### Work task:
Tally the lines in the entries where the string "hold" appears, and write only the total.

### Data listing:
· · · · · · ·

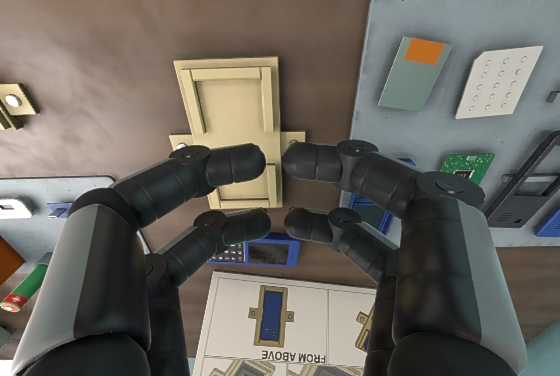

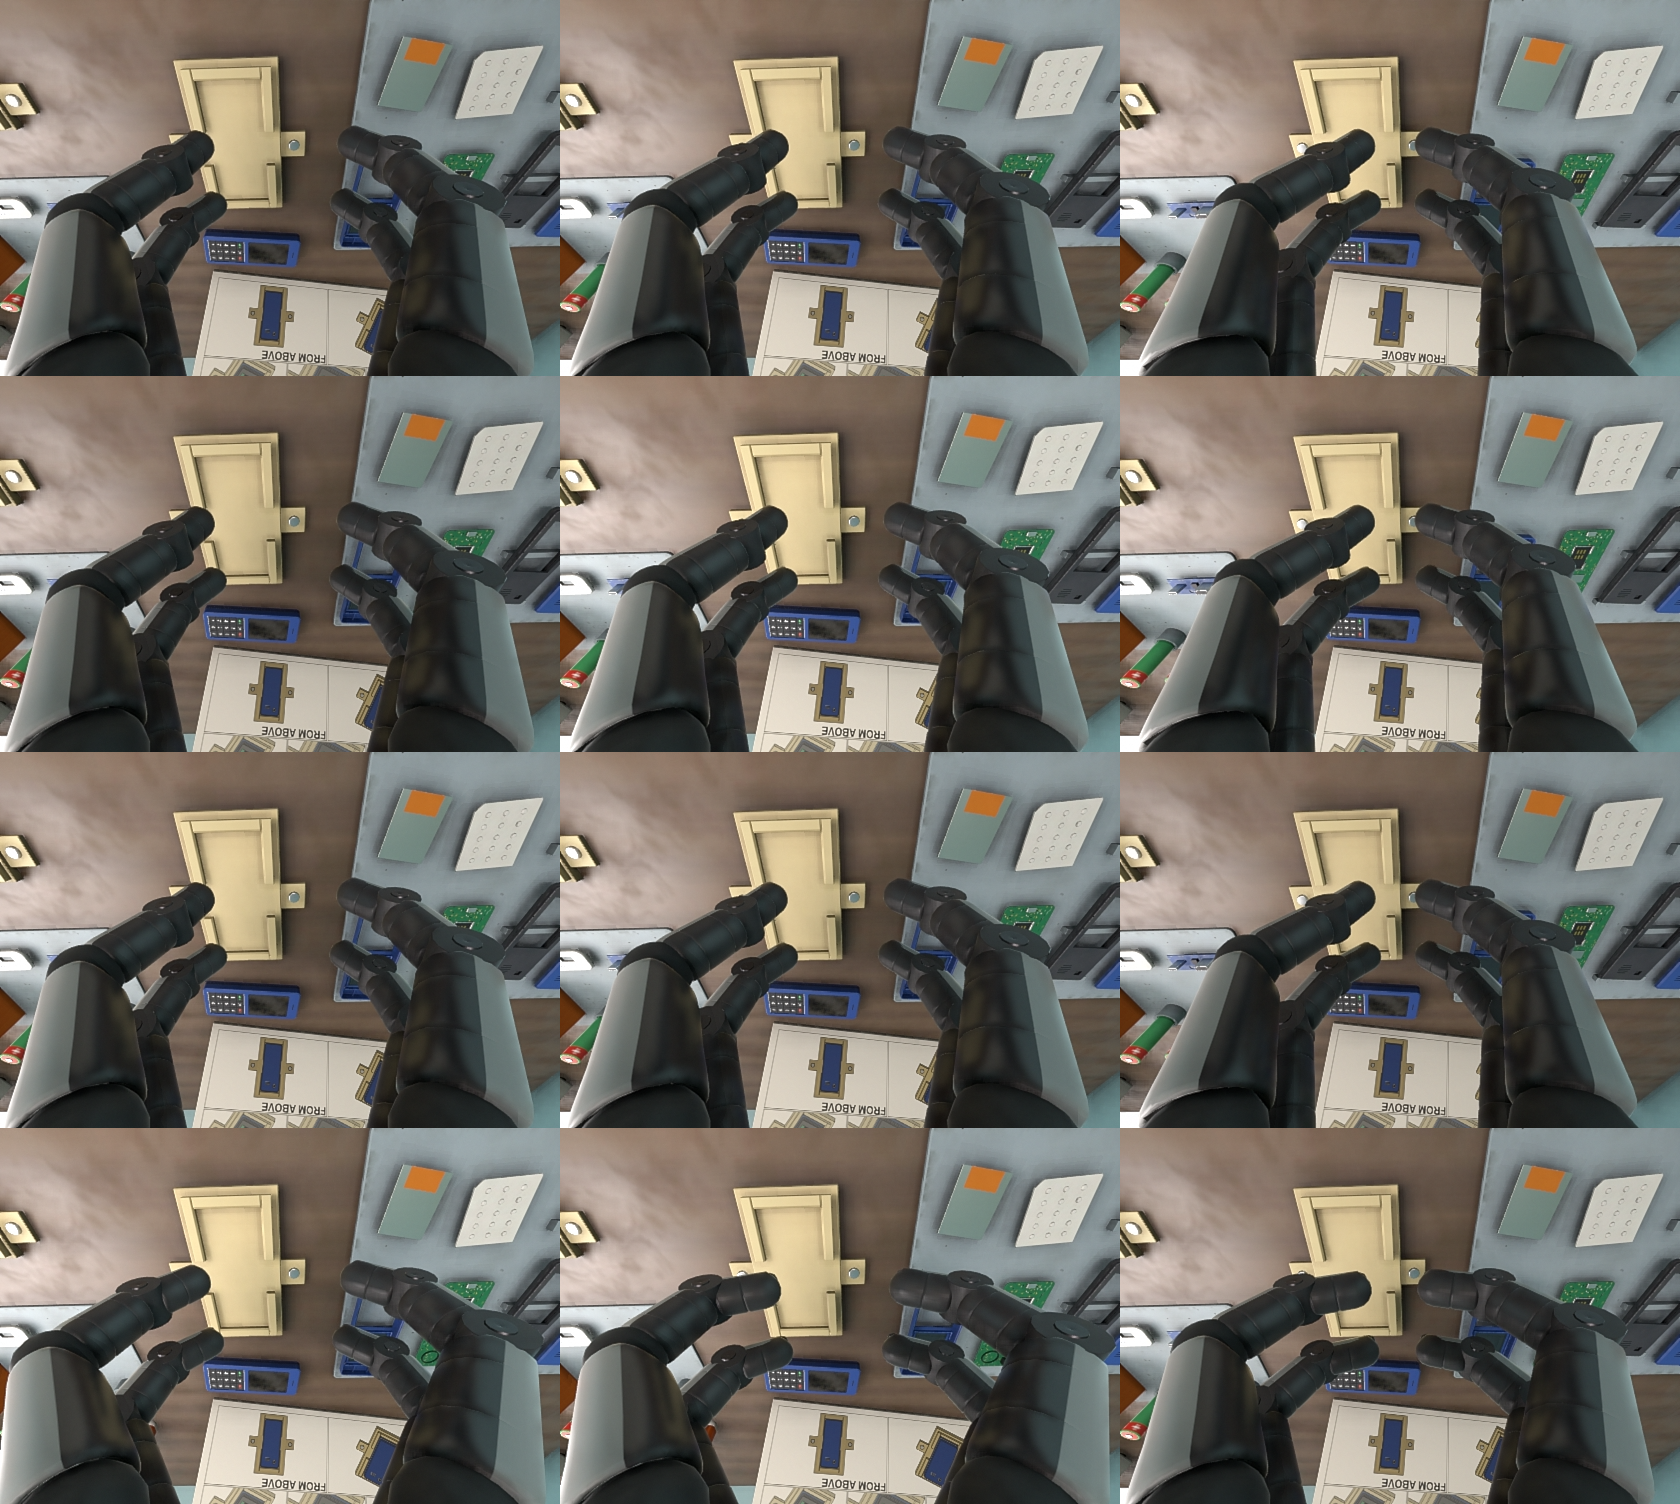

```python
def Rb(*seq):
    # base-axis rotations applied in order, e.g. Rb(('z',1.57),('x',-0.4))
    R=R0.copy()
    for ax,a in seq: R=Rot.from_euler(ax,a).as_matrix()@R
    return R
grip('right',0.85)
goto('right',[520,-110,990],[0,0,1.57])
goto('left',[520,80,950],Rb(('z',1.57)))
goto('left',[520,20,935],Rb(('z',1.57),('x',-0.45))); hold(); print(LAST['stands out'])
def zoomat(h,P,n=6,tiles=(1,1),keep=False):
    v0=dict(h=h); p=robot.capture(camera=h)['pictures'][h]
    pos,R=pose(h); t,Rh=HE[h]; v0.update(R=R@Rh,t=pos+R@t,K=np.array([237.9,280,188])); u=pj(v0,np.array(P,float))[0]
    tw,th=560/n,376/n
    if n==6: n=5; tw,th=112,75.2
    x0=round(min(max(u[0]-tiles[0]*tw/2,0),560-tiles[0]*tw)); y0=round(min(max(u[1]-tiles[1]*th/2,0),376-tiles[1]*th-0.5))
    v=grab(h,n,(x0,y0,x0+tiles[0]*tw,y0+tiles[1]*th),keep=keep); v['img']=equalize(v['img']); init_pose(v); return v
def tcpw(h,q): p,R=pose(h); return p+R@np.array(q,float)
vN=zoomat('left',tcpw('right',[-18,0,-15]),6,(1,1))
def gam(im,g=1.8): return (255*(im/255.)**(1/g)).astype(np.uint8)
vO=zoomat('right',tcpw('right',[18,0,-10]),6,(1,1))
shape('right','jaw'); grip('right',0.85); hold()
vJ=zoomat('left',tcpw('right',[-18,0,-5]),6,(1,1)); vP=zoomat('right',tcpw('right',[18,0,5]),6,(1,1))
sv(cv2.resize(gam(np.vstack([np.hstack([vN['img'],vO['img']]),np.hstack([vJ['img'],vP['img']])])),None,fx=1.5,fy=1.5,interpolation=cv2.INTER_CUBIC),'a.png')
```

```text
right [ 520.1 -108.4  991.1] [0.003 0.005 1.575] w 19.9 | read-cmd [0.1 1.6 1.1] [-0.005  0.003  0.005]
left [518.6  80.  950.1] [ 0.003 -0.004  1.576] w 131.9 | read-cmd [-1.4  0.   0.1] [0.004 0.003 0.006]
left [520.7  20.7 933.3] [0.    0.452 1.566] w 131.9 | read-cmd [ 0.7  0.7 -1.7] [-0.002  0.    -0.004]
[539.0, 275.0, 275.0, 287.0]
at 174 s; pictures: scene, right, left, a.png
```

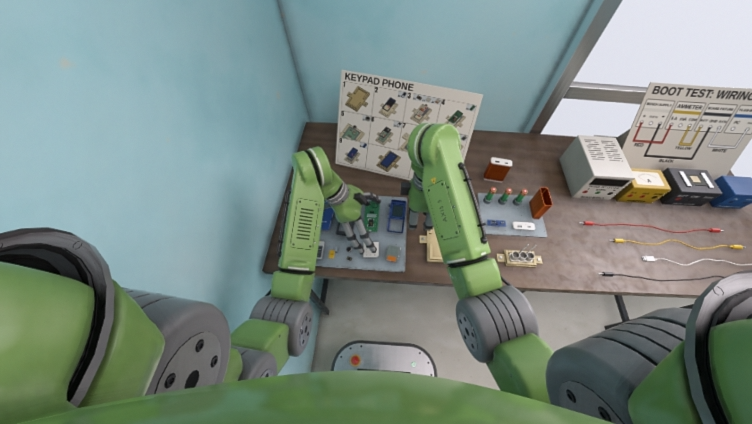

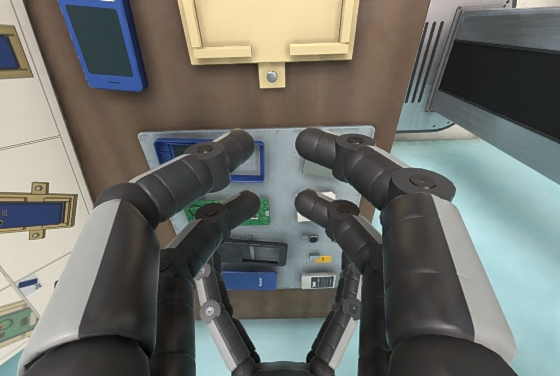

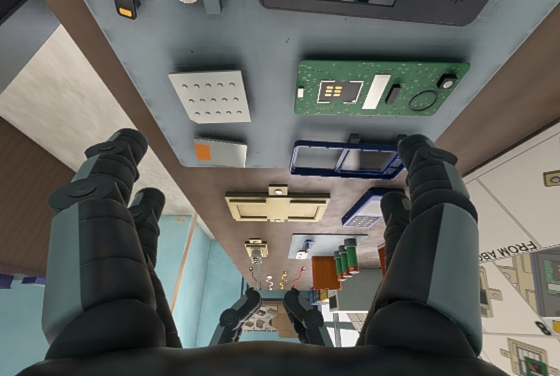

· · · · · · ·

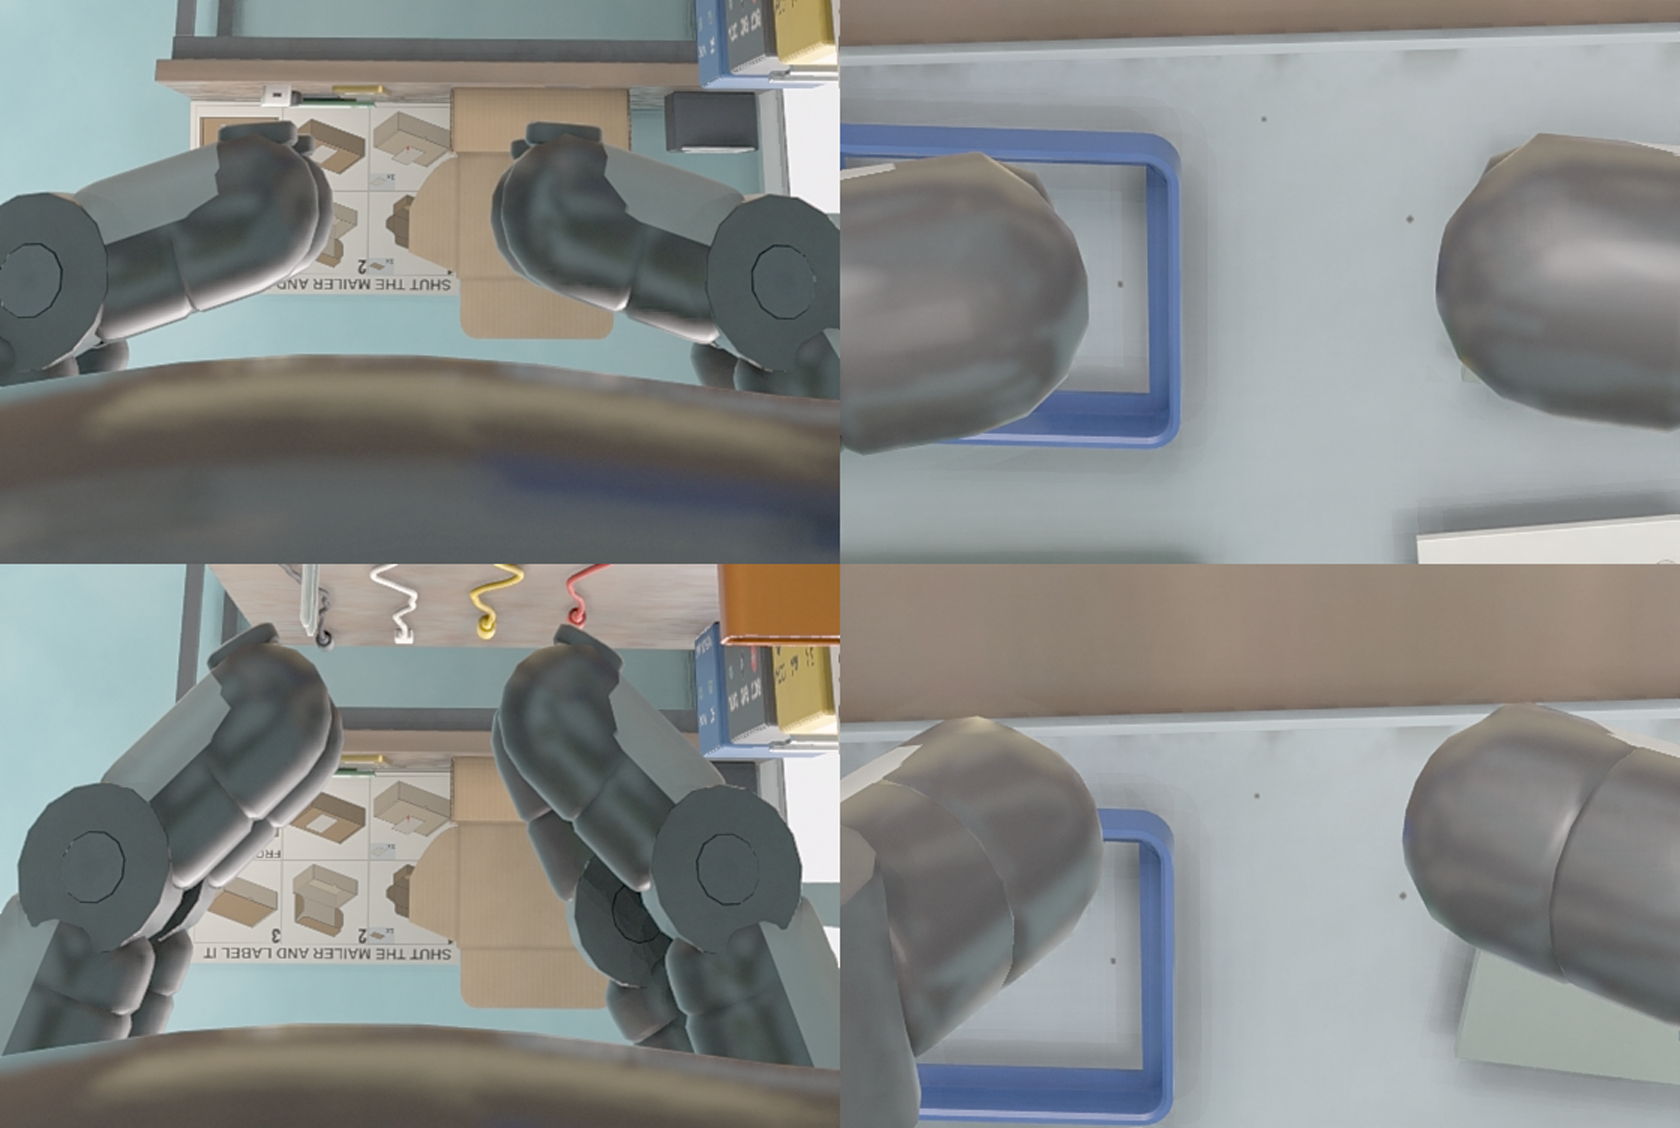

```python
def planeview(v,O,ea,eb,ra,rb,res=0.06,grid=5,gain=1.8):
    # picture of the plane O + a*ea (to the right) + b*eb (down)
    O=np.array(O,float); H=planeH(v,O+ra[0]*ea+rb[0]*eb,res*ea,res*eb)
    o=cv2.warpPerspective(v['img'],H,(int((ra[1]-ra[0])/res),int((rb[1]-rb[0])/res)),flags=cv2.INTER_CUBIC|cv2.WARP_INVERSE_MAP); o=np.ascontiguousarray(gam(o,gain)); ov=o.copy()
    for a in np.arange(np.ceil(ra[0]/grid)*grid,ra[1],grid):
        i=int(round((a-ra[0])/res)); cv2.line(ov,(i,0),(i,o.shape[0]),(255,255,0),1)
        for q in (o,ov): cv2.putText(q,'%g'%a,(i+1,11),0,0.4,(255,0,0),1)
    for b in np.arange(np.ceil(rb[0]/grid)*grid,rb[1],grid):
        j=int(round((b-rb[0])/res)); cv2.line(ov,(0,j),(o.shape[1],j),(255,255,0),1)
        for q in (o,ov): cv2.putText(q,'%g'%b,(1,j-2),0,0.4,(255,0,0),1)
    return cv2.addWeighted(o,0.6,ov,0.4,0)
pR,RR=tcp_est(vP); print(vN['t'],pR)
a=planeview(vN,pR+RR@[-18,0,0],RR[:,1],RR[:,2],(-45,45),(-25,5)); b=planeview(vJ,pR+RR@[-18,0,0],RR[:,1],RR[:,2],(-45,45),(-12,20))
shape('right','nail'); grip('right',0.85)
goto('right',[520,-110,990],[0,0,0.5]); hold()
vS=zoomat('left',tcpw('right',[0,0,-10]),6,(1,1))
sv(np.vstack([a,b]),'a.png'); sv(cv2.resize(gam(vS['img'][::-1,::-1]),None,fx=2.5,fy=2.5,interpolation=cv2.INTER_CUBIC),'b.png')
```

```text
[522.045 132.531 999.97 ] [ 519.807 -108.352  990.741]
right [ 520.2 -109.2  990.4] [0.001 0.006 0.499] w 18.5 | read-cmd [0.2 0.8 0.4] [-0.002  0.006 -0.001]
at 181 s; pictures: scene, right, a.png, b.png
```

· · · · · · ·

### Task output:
3